Nigeria Got Screwed Over By Some Ticky-Tack VAR Bullshit
Nigeria were not eliminated from the World Cup on Monday afternoon, but their hopes of advancing to the knockout stages took a hit when, after a pair of VAR reviews, Wendie Renard knocked home a PK in the 79th minute to break a scoreless draw and give France a 1-0 win.
The messiness began in the 73rd minute with a foul in the box by Nigeria’s Ngozi Ebere, which, after a delay for the VAR review, was called (probably rightfully) as a penalty.
When Renard stepped up to try and break the tie, she smacked it off the post, which kept Nigeria’s hopes of a draw alive. The reason she got to try it again was that Nigeria goalkeeper Chiamaka Nnadozie stepped just a few inches off her line before the shot. After another review, that led to a retake.
Renard didn’t screw up the retake, which meant that six minutes after the original foul was whistled, her goal went in and held up as the winner.

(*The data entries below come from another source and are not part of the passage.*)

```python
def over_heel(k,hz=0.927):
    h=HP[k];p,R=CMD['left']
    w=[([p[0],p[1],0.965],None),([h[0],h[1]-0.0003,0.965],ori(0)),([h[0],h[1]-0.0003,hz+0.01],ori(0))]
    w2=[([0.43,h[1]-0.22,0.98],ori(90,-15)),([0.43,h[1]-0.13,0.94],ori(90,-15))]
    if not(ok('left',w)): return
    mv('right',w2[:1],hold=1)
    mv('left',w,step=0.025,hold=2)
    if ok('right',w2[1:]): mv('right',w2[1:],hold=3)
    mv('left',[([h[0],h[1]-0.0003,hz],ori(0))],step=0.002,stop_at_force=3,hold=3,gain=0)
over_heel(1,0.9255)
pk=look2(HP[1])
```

As with most VAR calls, the specific call made is technically correct—Nnadozie broke the rules and got the appropriate punishment for it, even though she didn’t save the kick in question. But, much like the struggles that baserunners had staying on the bag 100 percent of the time when MLB implemented their own replay review, the expectation that goaltenders stay flawlessly on their line during the run-up for a PK contradicts decades of tradition. This is a longstanding rule, and the call has been made in the past, but only when the infraction is obvious to the naked eye in real time. Here as elsewhere, video review doesn’t result in more “correct” calls so much as it causes a fundamental shift in how we perceive the game.
Anyway, if there’s going to be a newfound focus on enforcing all of the rules perfectly, why not this one too?
Thanks to an infraction of few inches called in one spot of the pitch, and another infraction of few inches not called elsewhere, Nigeria are now in for a very nervy next few days scoreboard-watching Argentina, Cameroon, and Chile. Just because it’s all technically correct doesn’t mean it feels right.